Nil Bohr-sets and almost automorphy of higher order

Two closely related topics: higher order Bohr sets and higher order almost automorphy are investigated in this paper. Both of them are related to nilsystems. In the first part, the problem which can be viewed as the higher order version of an old question concerning Bohr sets is studied: for any $d\in {\mathbb N}$ does the collection of $\{n\in {\mathbb Z}: S\cap (S-n)\cap\ldots\cap (S-dn)\neq \emptyset\}$ with $S$ syndetic coincide with that of Nil$_d$ Bohr$_0$-sets?
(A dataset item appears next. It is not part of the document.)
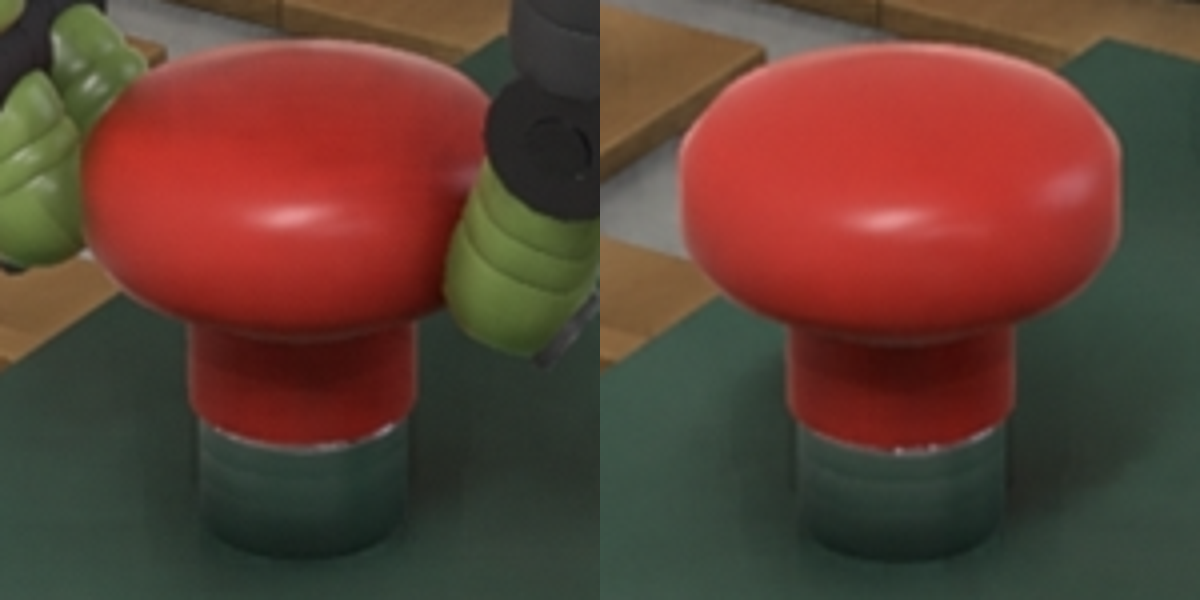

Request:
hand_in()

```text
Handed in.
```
It is proved that Nil$_d$ Bohr$_0$-sets could be characterized via generalized polynomials, and applying this result one side of the problem is answered affirmatively: for any Nil$_d$ Bohr$_0$-set $A$, there exists a syndetic set $S$ such that $A\supset \{n\in {\mathbb Z}: S\cap (S-n)\cap\ldots\cap (S-dn)\neq \emptyset\}.$ Moreover, it is shown that the answer of the other side of the problem can be deduced from some result by Bergelson-Host-Kra if modulo a set with zero density. In the second part, the notion of $d$-step almost automorphic systems with $d\in{\mathbb N}\cup\{\infty\}$ is introduced and investigated, which is the generalization of the classical almost automorphic ones. It is worth to mention that some results concerning higher order Bohr sets will be applied to the investigation. For a minimal topological dynamical system $(X,T)$ it is shown that the condition $x\in X$ is $d$-step almost automorphic can be characterized via various subsets of ${\mathbb Z}$ including the dual sets of $d$-step Poincar\'e and Birkhoff recurrence sets, and Nil$_d$ Bohr$_0$-sets. Moreover, it turns out that the condition $(x,y)\in X\times X$ is regionally proximal of order $d$ can also be characterized via various subsets of ${\mathbb Z}$.